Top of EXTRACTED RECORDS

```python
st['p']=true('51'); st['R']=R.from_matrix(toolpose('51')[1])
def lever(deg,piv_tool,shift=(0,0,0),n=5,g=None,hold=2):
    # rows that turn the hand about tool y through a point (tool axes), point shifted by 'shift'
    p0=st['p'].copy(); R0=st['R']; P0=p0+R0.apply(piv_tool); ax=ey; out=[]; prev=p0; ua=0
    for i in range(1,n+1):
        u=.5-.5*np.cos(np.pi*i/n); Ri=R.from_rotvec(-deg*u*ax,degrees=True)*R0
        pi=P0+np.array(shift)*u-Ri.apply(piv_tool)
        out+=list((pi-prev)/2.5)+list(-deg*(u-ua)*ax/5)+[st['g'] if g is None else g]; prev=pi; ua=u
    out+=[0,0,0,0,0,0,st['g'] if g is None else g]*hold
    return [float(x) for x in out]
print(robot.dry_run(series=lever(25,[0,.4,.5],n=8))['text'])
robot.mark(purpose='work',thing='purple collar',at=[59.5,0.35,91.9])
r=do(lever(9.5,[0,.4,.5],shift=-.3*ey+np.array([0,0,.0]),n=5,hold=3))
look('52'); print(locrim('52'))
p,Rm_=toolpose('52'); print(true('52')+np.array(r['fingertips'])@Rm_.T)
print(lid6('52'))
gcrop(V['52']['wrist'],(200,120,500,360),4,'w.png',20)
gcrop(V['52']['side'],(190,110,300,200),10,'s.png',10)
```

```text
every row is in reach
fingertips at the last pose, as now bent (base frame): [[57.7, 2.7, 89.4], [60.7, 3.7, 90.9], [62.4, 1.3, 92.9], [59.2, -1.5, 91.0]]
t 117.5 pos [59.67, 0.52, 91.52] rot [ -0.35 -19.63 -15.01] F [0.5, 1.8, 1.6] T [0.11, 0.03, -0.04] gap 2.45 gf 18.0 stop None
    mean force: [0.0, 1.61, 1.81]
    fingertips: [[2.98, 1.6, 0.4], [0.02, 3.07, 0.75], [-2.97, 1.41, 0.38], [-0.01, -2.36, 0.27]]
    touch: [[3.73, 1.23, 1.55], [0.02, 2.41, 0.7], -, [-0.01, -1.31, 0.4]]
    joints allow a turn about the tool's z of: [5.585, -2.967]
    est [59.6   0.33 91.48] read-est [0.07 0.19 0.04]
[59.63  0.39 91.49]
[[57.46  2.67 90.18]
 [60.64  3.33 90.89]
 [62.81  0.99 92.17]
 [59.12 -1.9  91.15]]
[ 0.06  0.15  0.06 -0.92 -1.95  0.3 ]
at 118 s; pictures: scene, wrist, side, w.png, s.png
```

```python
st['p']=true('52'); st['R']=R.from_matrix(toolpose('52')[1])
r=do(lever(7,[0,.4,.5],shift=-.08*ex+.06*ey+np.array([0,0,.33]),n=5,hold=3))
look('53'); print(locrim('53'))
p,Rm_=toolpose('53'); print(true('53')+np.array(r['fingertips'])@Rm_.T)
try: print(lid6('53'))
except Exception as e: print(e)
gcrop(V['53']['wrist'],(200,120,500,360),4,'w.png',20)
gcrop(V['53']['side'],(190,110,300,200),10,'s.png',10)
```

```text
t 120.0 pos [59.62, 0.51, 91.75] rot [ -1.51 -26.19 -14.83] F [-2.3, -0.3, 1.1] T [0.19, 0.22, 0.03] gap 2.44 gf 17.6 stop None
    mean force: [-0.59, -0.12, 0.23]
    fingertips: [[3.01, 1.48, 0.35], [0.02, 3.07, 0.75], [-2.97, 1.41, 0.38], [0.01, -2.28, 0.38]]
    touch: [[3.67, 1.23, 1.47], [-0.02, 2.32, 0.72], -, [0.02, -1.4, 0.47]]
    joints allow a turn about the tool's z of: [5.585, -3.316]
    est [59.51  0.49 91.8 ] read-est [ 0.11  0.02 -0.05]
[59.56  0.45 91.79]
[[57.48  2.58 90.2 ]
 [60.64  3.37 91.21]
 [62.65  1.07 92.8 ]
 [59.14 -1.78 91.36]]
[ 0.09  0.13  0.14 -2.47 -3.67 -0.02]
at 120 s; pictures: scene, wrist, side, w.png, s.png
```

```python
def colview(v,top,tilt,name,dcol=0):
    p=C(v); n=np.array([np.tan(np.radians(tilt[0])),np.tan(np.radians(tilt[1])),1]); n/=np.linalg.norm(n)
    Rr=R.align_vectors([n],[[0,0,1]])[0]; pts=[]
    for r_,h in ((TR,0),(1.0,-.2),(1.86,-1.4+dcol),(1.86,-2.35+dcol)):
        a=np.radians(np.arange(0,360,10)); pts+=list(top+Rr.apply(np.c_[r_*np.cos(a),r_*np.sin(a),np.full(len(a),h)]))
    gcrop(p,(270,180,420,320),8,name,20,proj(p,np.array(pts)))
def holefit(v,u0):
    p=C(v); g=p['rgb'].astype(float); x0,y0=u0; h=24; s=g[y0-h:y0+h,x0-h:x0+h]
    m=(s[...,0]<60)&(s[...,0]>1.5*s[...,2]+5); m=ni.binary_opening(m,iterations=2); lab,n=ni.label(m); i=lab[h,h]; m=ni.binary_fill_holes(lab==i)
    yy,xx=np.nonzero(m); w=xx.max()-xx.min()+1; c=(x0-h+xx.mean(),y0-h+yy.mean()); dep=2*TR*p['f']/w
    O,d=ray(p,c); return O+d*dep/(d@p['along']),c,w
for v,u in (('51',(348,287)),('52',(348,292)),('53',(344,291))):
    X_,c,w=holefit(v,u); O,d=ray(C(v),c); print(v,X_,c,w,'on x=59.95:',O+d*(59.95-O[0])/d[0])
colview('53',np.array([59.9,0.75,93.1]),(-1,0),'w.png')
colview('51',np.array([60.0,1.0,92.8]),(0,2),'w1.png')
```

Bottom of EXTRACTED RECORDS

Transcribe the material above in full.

```python
st['p']=true('51'); st['R']=R.from_matrix(toolpose('51')[1])
def lever(deg,piv_tool,shift=(0,0,0),n=5,g=None,hold=2):
    # rows that turn the hand about tool y through a point (tool axes), point shifted by 'shift'
    p0=st['p'].copy(); R0=st['R']; P0=p0+R0.apply(piv_tool); ax=ey; out=[]; prev=p0; ua=0
    for i in range(1,n+1):
        u=.5-.5*np.cos(np.pi*i/n); Ri=R.from_rotvec(-deg*u*ax,degrees=True)*R0
        pi=P0+np.array(shift)*u-Ri.apply(piv_tool)
        out+=list((pi-prev)/2.5)+list(-deg*(u-ua)*ax/5)+[st['g'] if g is None else g]; prev=pi; ua=u
    out+=[0,0,0,0,0,0,st['g'] if g is None else g]*hold
    return [float(x) for x in out]
print(robot.dry_run(series=lever(25,[0,.4,.5],n=8))['text'])
robot.mark(purpose='work',thing='purple collar',at=[59.5,0.35,91.9])
r=do(lever(9.5,[0,.4,.5],shift=-.3*ey+np.array([0,0,.0]),n=5,hold=3))
look('52'); print(locrim('52'))
p,Rm_=toolpose('52'); print(true('52')+np.array(r['fingertips'])@Rm_.T)
print(lid6('52'))
gcrop(V['52']['wrist'],(200,120,500,360),4,'w.png',20)
gcrop(V['52']['side'],(190,110,300,200),10,'s.png',10)
```

```text
every row is in reach
fingertips at the last pose, as now bent (base frame): [[57.7, 2.7, 89.4], [60.7, 3.7, 90.9], [62.4, 1.3, 92.9], [59.2, -1.5, 91.0]]
t 117.5 pos [59.67, 0.52, 91.52] rot [ -0.35 -19.63 -15.01] F [0.5, 1.8, 1.6] T [0.11, 0.03, -0.04] gap 2.45 gf 18.0 stop None
    mean force: [0.0, 1.61, 1.81]
    fingertips: [[2.98, 1.6, 0.4], [0.02, 3.07, 0.75], [-2.97, 1.41, 0.38], [-0.01, -2.36, 0.27]]
    touch: [[3.73, 1.23, 1.55], [0.02, 2.41, 0.7], -, [-0.01, -1.31, 0.4]]
    joints allow a turn about the tool's z of: [5.585, -2.967]
    est [59.6   0.33 91.48] read-est [0.07 0.19 0.04]
[59.63  0.39 91.49]
[[57.46  2.67 90.18]
 [60.64  3.33 90.89]
 [62.81  0.99 92.17]
 [59.12 -1.9  91.15]]
[ 0.06  0.15  0.06 -0.92 -1.95  0.3 ]
at 118 s; pictures: scene, wrist, side, w.png, s.png
```

```python
st['p']=true('52'); st['R']=R.from_matrix(toolpose('52')[1])
r=do(lever(7,[0,.4,.5],shift=-.08*ex+.06*ey+np.array([0,0,.33]),n=5,hold=3))
look('53'); print(locrim('53'))
p,Rm_=toolpose('53'); print(true('53')+np.array(r['fingertips'])@Rm_.T)
try: print(lid6('53'))
except Exception as e: print(e)
gcrop(V['53']['wrist'],(200,120,500,360),4,'w.png',20)
gcrop(V['53']['side'],(190,110,300,200),10,'s.png',10)
```

```text
t 120.0 pos [59.62, 0.51, 91.75] rot [ -1.51 -26.19 -14.83] F [-2.3, -0.3, 1.1] T [0.19, 0.22, 0.03] gap 2.44 gf 17.6 stop None
    mean force: [-0.59, -0.12, 0.23]
    fingertips: [[3.01, 1.48, 0.35], [0.02, 3.07, 0.75], [-2.97, 1.41, 0.38], [0.01, -2.28, 0.38]]
    touch: [[3.67, 1.23, 1.47], [-0.02, 2.32, 0.72], -, [0.02, -1.4, 0.47]]
    joints allow a turn about the tool's z of: [5.585, -3.316]
    est [59.51  0.49 91.8 ] read-est [ 0.11  0.02 -0.05]
[59.56  0.45 91.79]
[[57.48  2.58 90.2 ]
 [60.64  3.37 91.21]
 [62.65  1.07 92.8 ]
 [59.14 -1.78 91.36]]
[ 0.09  0.13  0.14 -2.47 -3.67 -0.02]
at 120 s; pictures: scene, wrist, side, w.png, s.png
```

```python
def colview(v,top,tilt,name,dcol=0):
    p=C(v); n=np.array([np.tan(np.radians(tilt[0])),np.tan(np.radians(tilt[1])),1]); n/=np.linalg.norm(n)
    Rr=R.align_vectors([n],[[0,0,1]])[0]; pts=[]
    for r_,h in ((TR,0),(1.0,-.2),(1.86,-1.4+dcol),(1.86,-2.35+dcol)):
        a=np.radians(np.arange(0,360,10)); pts+=list(top+Rr.apply(np.c_[r_*np.cos(a),r_*np.sin(a),np.full(len(a),h)]))
    gcrop(p,(270,180,420,320),8,name,20,proj(p,np.array(pts)))
def holefit(v,u0):
    p=C(v); g=p['rgb'].astype(float); x0,y0=u0; h=24; s=g[y0-h:y0+h,x0-h:x0+h]
    m=(s[...,0]<60)&(s[...,0]>1.5*s[...,2]+5); m=ni.binary_opening(m,iterations=2); lab,n=ni.label(m); i=lab[h,h]; m=ni.binary_fill_holes(lab==i)
    yy,xx=np.nonzero(m); w=xx.max()-xx.min()+1; c=(x0-h+xx.mean(),y0-h+yy.mean()); dep=2*TR*p['f']/w
    O,d=ray(p,c); return O+d*dep/(d@p['along']),c,w
for v,u in (('51',(348,287)),('52',(348,292)),('53',(344,291))):
    X_,c,w=holefit(v,u); O,d=ray(C(v),c); print(v,X_,c,w,'on x=59.95:',O+d*(59.95-O[0])/d[0])
colview('53',np.array([59.9,0.75,93.1]),(-1,0),'w.png')
colview('51',np.array([60.0,1.0,92.8]),(0,2),'w1.png')
```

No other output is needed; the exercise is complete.